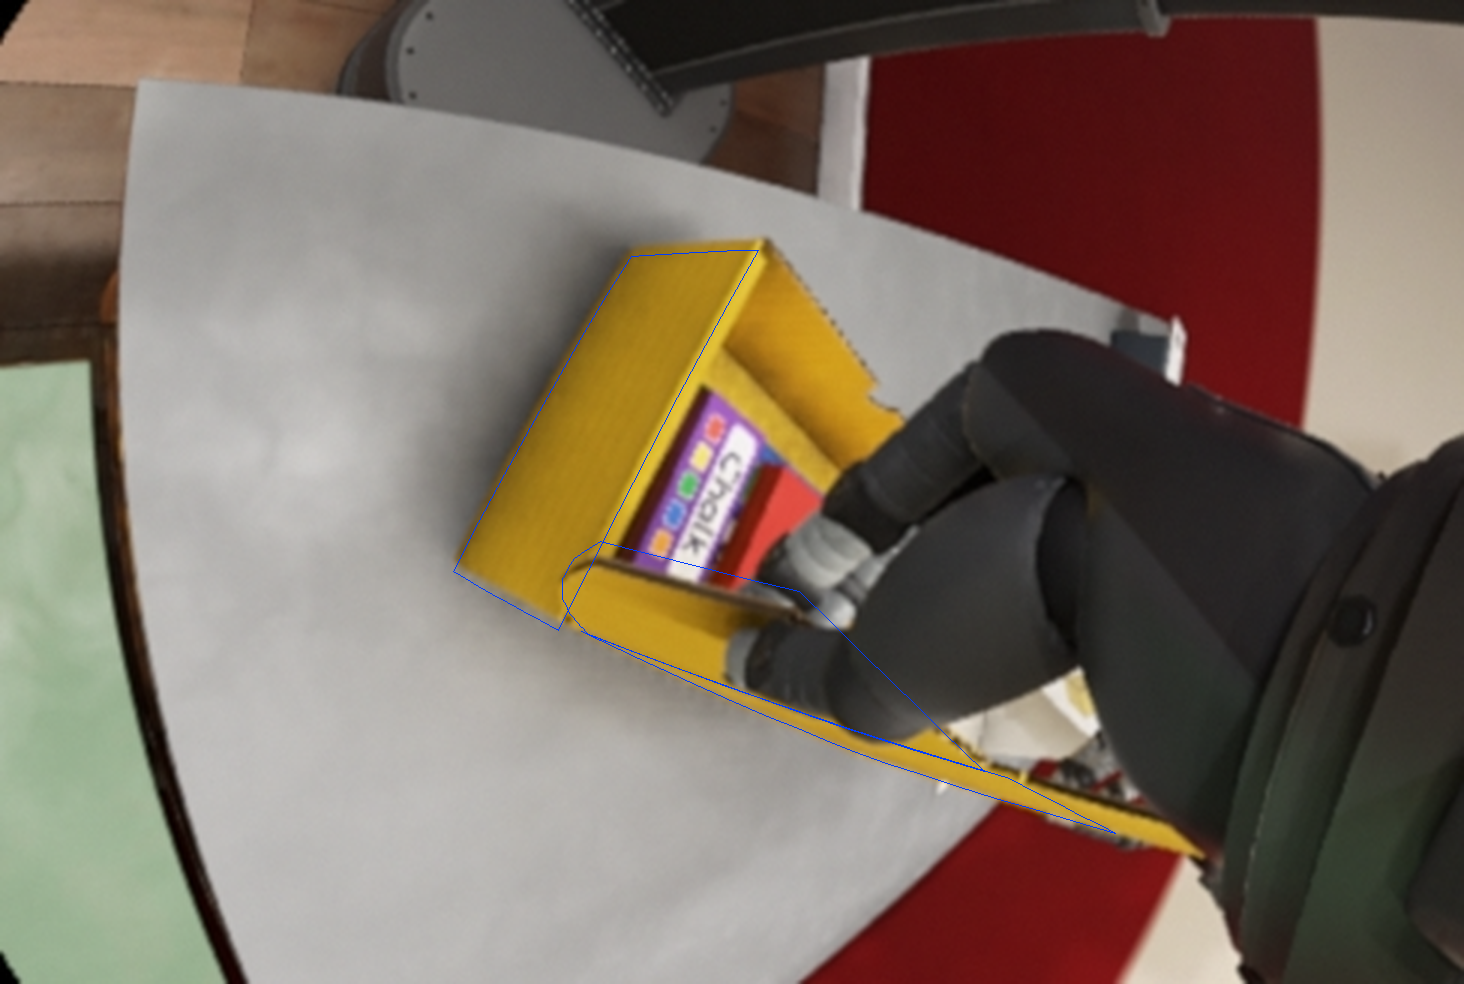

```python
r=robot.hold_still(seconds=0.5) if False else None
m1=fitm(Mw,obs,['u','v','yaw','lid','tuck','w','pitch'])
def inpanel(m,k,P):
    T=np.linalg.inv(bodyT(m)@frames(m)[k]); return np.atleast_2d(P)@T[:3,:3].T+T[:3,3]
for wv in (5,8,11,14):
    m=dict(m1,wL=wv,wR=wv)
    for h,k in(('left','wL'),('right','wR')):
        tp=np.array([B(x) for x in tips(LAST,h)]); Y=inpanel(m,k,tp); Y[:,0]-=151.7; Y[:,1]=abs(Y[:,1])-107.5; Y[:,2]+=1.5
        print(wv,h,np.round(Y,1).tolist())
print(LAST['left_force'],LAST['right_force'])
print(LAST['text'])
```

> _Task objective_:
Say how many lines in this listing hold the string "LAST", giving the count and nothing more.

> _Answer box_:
3